= Mary Lockwood Matthews =

American home economist (1882–1968)

Mary Lockwood Matthews was a home economist and the first Dean of Purdue University's School of Home Economics.

== Early life and education ==
Matthews was born on October 13, 1882, in Pewee Valley, Kentucky. After the death of both her parents before the age of seven, she and her brother Meredith were adopted by Virginia Claypool Meredith, a friend of their mother and leader in agricultural education.

In 1900 she graduated from the St. Anthony School of Agriculture, after which she enrolled at the University of Minnesota, where she graduated with a BS in Home Economics in 1904, the first woman to do so at that school.

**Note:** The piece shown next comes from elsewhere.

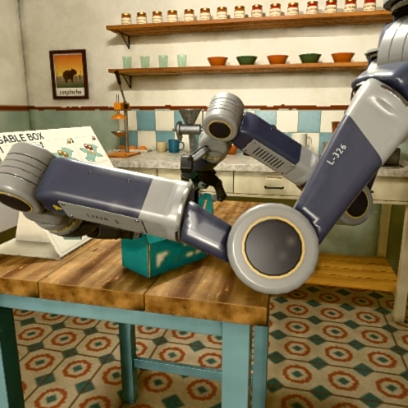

== Career at Purdue University ==
In 1910 Matthews was hired as an instructor for the Household Economics Extension Service of Purdue School of Agriculture. The Household Economics program at Purdue was established in 1905, and she was promoted to the head of the program in 1912. In 1926 the program expanded to the School of Home Economics and Matthews was made the first Dean of the school, and the first female academic dean at Purdue. She served as the dean until her retirement in 1952.

In 1976, Matthews Hall at Purdue University, the original Home Economics building, was renamed named in her honor.

== Death ==
Matthews died in 1968.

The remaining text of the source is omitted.